A data breach at Moneycontrol has come to light. This breach has impacted 7 lakh+ users. Independent security researcher, Sourajeet Majumdar in a tweet reported this incident first. As per the tweet, personal data of over 7 lakh users of Moneycontrol was available on the dark web. According to the hackers, the breach occurred six to seven months ago. The majority of victims of the breach are from India.
The leaked data includes users’ usernames, plain-text passwords, phone numbers, email addresses, and city and state of residence.
As per Inc42, the data breach also affects some paid subscribers of Moneycontrol.
Exchange between Majumdar and Moneycontrol’s CTO
On April 9, a day after this report, in a tweet, Pandurang Nayak, CTO, Digital, Network 18 replied
Appreciate that this has been brought to our attention.

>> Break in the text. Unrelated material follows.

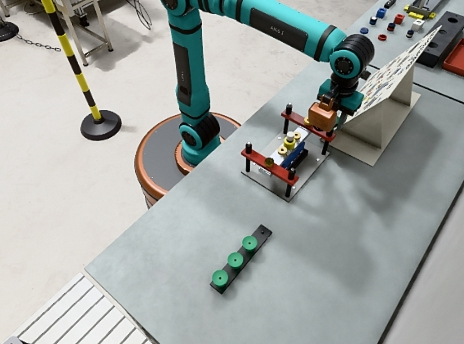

Prima facie, this appears to be an old data set. Information about current users is safe. The organisation takes its responsibility towards information security very seriously.”
On April 10, Moneycontrol resets users’ passwords stating that they non-compliant with their policy. Moneycontrol sent emails containing username and new password. This came to light after some users started replying to Majumdar’s thread reporting the incident.
After this, Majumdar replied to Nayak’s tweet. He asked him if he acknowledges that there was any breach. He asked as to what criteria Nayak used to come to the conclusion that the data was old. How the company would maintain the protection of the users if the accounts were generated before the password policy was revised.
Nayak has not yet replied to the questions raised by Sourajeet.
This seems to have become a trend to passively acknowledge a breach by simply suggesting that the leaked dataset ‘seems to be an old data set’, and that the data of present users is safe. Facebook resorted to a similar trick recently when confronted with leaked data. However, readers must note that even if a breached entity labels data as ‘old’, the data could still be in use and does not lose its relevance in phishing campaigns.